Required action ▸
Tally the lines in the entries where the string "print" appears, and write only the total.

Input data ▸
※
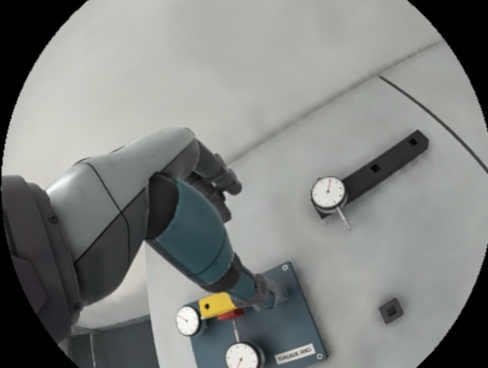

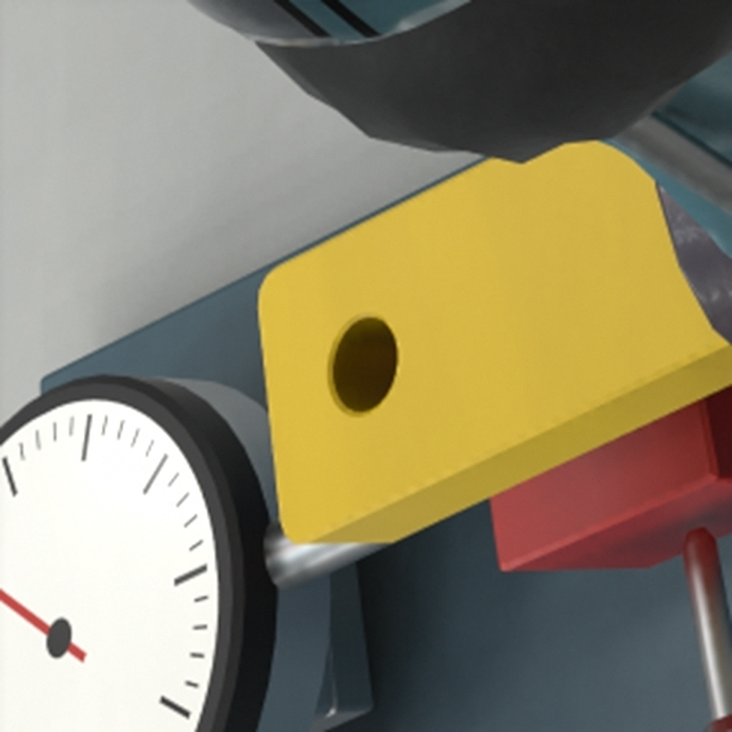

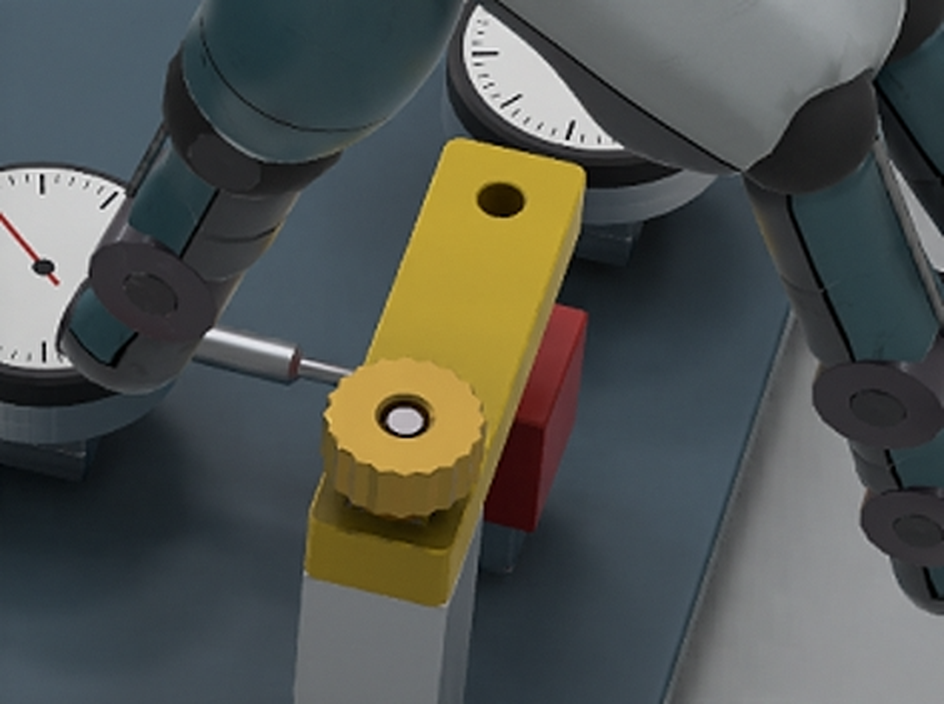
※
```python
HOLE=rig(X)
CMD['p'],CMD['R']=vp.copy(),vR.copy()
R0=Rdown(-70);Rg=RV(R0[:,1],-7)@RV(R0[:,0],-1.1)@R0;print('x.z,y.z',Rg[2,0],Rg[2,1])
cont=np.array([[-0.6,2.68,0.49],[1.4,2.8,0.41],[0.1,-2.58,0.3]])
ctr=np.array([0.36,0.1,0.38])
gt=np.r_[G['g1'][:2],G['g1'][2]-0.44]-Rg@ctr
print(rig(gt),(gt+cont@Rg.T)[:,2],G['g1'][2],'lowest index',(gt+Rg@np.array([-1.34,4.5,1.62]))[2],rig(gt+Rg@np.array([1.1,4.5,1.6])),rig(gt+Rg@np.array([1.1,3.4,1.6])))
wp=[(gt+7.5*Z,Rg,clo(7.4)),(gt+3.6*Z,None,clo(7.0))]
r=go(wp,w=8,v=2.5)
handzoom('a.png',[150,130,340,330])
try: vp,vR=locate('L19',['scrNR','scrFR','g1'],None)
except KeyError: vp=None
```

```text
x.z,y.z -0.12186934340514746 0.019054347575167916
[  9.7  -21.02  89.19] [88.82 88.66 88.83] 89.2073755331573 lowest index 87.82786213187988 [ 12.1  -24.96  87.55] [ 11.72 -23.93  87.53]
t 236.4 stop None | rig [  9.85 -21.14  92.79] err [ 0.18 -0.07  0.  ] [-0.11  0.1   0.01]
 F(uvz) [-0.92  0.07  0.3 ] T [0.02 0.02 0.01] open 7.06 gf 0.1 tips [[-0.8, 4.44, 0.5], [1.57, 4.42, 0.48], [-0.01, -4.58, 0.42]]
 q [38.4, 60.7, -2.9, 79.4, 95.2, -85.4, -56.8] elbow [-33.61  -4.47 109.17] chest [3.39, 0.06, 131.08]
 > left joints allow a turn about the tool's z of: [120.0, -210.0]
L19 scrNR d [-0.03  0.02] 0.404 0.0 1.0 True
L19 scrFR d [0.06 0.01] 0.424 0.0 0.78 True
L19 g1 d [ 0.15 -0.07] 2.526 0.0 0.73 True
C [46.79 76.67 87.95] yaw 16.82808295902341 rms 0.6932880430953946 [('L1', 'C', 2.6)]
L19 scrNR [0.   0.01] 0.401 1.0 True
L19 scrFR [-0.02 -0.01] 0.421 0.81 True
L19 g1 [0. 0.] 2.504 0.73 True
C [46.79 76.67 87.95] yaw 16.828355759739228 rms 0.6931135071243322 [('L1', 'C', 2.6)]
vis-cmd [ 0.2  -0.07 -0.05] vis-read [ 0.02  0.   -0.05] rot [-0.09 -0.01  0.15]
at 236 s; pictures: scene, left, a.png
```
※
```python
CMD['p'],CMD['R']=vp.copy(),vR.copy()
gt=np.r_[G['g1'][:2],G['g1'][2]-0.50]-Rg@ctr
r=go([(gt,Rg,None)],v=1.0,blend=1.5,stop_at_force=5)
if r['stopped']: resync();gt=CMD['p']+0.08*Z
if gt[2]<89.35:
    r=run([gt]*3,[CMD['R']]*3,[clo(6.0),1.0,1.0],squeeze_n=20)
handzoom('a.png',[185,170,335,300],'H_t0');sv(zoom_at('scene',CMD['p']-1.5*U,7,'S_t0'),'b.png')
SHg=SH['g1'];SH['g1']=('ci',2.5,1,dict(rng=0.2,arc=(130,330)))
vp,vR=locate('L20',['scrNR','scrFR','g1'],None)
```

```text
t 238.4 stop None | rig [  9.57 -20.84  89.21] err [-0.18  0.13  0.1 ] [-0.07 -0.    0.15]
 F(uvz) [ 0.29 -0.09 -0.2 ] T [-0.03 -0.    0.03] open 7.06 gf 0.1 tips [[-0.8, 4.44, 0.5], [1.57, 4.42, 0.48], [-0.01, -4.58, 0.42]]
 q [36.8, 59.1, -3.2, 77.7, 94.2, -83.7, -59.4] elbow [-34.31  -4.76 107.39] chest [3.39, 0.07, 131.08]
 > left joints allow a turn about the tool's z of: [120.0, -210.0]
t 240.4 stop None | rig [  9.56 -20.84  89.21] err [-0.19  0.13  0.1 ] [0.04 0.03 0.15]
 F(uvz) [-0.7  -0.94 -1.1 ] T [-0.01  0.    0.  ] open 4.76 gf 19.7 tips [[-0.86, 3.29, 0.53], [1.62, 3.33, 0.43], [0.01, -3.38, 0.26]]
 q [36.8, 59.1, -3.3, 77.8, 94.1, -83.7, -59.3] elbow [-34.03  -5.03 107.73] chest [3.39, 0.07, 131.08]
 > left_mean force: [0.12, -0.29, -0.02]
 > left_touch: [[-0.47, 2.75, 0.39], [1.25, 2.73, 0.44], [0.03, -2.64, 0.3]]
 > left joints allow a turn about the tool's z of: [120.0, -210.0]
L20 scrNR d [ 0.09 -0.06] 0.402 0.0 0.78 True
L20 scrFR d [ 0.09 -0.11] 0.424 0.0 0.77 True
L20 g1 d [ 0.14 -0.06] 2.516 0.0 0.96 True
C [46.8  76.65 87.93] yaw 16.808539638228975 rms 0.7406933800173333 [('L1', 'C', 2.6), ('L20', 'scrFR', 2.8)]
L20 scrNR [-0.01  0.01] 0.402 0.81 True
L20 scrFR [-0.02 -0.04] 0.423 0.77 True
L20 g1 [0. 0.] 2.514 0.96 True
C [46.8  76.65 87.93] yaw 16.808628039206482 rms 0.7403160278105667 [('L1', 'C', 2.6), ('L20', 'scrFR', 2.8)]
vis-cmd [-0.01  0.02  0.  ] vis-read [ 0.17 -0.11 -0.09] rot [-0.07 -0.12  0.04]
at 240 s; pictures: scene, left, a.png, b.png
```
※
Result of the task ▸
2